Minimizing Total Mission Risk

A secret military base of country K is built underground for security purposes. The base has two rows of large skylight entrances (i.e. entry/exit points) on the surface. There are n₁ entrances in total. One row contains the odd‐numbered entrances (1, 3, 5, …) and the other contains the even‐numbered entrances (2, 4, 6, …), where the largest label is n₁.

Inside the base, there are many isolated chambers. Each chamber is connected to exactly two entrances – one from the odd row and one from the even row. A chamber can be explored if at least one of its two entrances is reached by a special forces team.

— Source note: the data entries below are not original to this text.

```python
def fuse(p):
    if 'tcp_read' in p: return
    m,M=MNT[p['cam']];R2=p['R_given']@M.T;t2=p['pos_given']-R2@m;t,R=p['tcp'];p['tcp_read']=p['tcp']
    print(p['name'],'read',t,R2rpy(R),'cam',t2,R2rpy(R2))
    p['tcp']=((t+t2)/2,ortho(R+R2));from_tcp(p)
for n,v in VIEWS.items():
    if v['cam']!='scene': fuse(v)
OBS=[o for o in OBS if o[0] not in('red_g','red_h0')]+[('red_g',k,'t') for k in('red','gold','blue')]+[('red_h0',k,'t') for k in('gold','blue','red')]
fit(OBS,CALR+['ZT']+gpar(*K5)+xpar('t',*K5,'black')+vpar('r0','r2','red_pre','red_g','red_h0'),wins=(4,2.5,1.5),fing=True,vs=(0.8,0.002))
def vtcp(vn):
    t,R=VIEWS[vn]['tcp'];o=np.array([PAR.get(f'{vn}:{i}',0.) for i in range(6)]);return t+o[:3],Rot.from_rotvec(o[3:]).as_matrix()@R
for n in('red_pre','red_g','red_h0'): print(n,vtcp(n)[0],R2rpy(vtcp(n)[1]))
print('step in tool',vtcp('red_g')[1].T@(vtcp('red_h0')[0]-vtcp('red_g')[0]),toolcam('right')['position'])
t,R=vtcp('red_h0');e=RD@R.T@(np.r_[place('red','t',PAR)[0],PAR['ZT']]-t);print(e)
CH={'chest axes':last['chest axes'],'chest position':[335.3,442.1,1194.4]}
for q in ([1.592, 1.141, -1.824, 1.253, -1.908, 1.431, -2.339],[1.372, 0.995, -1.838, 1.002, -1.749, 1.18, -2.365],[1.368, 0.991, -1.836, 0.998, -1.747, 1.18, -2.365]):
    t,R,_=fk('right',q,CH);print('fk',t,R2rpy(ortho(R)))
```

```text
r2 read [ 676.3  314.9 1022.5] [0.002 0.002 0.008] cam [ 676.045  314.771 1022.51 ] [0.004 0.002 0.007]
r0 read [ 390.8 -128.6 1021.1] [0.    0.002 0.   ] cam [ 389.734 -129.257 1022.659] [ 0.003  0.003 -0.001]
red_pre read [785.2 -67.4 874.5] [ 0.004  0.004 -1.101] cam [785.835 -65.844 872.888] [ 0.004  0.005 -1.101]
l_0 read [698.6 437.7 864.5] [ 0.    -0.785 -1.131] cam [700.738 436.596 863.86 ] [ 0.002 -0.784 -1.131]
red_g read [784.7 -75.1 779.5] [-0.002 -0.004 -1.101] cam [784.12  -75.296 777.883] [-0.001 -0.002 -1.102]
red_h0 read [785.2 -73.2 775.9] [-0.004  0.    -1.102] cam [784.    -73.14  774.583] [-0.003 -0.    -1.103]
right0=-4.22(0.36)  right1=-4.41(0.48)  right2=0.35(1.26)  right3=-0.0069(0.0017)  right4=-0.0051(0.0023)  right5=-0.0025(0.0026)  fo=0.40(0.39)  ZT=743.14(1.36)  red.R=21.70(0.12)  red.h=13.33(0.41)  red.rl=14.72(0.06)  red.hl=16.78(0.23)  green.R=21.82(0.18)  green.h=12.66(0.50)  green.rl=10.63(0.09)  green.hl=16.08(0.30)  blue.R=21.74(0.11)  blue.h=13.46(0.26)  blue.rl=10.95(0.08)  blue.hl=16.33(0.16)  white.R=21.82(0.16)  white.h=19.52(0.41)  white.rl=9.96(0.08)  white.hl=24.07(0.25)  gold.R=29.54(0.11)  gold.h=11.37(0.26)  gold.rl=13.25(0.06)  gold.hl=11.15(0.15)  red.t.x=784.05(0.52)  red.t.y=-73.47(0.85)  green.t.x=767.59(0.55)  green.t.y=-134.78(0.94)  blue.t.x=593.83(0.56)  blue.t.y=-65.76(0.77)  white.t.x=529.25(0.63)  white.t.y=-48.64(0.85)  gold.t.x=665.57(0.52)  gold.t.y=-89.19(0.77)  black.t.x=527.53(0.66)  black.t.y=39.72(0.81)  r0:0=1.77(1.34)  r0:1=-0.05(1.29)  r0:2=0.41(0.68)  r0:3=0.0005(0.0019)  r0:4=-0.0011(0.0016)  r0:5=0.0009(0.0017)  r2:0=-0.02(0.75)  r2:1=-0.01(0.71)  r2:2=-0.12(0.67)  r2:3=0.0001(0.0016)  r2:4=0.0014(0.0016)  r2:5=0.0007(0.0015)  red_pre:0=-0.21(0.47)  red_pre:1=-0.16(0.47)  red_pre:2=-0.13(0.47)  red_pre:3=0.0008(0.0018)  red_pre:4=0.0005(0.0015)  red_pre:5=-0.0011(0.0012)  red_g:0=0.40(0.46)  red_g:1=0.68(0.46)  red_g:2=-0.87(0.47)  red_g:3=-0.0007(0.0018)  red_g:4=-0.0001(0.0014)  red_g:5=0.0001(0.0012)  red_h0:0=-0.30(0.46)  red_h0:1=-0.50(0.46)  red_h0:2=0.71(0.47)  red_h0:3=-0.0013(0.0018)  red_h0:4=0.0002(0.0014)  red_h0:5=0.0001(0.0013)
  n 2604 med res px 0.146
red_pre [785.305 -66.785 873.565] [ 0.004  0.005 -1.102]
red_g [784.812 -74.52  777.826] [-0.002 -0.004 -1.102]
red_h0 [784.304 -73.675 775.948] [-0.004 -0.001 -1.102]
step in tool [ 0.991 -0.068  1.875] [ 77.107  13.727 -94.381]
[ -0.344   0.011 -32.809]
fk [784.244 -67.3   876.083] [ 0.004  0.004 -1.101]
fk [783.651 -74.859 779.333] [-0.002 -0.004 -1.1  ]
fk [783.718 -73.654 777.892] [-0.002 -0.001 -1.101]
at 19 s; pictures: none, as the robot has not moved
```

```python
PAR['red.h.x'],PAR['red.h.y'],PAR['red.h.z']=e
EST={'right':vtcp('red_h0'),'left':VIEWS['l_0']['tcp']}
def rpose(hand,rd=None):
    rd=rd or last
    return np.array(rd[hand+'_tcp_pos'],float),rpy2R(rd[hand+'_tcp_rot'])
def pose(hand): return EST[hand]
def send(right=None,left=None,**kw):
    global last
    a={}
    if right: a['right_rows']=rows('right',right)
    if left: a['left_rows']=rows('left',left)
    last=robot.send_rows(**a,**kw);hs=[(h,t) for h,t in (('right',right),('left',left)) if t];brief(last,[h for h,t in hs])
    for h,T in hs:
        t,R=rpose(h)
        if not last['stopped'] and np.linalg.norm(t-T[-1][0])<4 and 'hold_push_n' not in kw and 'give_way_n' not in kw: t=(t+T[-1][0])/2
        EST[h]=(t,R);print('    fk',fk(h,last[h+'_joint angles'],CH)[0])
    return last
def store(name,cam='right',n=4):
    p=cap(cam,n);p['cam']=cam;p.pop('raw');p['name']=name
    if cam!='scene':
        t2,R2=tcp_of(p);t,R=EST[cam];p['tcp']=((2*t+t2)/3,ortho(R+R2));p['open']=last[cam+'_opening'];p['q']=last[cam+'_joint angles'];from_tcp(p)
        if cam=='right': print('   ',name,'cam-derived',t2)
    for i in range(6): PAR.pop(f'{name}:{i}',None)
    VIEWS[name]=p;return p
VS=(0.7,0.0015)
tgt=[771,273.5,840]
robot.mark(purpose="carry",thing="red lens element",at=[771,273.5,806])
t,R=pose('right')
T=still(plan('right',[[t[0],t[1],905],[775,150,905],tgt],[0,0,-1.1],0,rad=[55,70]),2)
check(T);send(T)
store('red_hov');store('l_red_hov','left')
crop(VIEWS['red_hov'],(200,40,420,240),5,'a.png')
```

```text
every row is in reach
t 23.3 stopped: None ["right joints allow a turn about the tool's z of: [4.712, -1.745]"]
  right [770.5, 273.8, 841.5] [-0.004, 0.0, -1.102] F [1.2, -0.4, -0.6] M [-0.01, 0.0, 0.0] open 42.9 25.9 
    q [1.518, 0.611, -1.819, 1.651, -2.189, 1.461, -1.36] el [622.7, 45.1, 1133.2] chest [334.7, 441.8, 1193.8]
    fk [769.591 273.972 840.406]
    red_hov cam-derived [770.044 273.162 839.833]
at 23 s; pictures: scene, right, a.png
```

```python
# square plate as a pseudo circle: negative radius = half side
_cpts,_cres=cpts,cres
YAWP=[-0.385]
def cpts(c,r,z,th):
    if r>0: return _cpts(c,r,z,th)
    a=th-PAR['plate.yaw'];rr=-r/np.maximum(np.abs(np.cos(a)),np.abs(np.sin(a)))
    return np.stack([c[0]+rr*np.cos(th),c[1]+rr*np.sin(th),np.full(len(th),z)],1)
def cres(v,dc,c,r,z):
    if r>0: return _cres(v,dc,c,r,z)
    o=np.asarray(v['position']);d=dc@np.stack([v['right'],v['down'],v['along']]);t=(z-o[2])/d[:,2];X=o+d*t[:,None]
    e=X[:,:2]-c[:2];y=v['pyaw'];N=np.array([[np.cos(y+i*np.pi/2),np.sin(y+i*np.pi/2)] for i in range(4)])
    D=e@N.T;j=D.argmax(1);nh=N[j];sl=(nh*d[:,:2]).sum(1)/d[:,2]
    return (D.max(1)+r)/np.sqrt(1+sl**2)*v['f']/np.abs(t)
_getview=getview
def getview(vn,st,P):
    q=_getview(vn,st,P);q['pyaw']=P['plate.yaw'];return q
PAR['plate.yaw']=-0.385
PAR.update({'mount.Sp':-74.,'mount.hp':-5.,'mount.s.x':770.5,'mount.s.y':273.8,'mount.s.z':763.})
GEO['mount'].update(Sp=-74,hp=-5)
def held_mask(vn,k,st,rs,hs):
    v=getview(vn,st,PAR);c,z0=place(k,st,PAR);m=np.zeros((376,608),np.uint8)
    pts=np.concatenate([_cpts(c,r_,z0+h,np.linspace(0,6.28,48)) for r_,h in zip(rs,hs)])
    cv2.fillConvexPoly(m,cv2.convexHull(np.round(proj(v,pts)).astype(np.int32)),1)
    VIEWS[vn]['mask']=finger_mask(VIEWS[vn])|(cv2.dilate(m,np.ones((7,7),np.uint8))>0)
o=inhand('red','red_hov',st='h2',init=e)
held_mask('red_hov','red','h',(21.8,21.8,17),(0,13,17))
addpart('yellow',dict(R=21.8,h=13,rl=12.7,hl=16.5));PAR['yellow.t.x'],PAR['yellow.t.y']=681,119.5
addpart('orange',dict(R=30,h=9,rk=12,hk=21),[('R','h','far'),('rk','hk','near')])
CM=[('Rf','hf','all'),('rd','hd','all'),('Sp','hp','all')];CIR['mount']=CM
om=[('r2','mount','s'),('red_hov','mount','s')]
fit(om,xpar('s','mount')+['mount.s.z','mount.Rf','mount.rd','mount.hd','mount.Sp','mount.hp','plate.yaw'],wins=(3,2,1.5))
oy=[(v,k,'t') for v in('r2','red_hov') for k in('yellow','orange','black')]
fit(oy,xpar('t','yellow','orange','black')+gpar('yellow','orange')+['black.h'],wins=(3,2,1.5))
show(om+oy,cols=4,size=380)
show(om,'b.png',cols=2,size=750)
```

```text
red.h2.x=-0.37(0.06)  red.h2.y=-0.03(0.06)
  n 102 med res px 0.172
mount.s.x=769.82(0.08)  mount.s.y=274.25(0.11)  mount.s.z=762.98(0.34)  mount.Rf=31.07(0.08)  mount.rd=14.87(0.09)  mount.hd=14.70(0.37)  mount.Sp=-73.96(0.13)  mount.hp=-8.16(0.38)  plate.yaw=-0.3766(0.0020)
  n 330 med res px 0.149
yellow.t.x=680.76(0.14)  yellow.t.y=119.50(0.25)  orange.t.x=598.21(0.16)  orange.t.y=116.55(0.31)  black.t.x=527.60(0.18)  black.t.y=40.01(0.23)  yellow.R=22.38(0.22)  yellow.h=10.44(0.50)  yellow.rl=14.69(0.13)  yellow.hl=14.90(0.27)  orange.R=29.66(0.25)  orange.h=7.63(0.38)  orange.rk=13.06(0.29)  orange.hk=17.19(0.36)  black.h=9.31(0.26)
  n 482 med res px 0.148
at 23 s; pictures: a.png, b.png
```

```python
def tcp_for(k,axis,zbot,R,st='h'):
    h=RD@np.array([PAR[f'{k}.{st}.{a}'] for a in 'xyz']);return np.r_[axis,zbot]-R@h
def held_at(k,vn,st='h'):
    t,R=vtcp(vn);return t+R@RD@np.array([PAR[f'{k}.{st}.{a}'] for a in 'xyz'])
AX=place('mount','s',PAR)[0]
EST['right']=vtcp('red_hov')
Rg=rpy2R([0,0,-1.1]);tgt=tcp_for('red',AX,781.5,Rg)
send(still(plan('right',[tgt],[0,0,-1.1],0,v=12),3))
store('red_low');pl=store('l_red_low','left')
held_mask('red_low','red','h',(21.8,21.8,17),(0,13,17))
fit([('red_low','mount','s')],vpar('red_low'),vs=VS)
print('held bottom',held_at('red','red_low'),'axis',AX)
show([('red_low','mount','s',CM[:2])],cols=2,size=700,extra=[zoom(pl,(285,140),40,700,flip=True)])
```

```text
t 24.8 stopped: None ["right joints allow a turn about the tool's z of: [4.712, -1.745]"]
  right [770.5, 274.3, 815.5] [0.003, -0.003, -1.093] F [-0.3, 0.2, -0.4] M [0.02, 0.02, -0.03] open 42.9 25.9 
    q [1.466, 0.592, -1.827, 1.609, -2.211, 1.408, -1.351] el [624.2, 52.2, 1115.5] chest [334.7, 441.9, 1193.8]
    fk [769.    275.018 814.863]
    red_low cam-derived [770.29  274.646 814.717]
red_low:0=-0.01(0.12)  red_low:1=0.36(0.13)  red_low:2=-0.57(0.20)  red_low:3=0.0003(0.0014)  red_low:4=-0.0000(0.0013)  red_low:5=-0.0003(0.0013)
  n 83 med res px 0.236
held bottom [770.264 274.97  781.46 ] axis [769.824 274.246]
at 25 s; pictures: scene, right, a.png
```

You are given a map of n checkpoints and m one‐way roads, where checkpoints 1 through n₁ represent the base entrances, and checkpoint n is your own starting base. Each road from point u to point v is described by its travel time t and its safety coefficient s. Note that only one–way roads exist and the map contains no cycles.

A special forces team is dispatched from your base (node n) to an entrance. Once a team is dropped at an entrance, only the chambers directly connected to that entrance are explored. You have enough teams at your disposal, but you wish to minimize the total mission risk. The risk associated with a team that travels along a path is defined as the ratio:

[ \text{Risk} = \frac{\text{(sum of travel times)}}{\text{(sum of safety coefficients)}} ]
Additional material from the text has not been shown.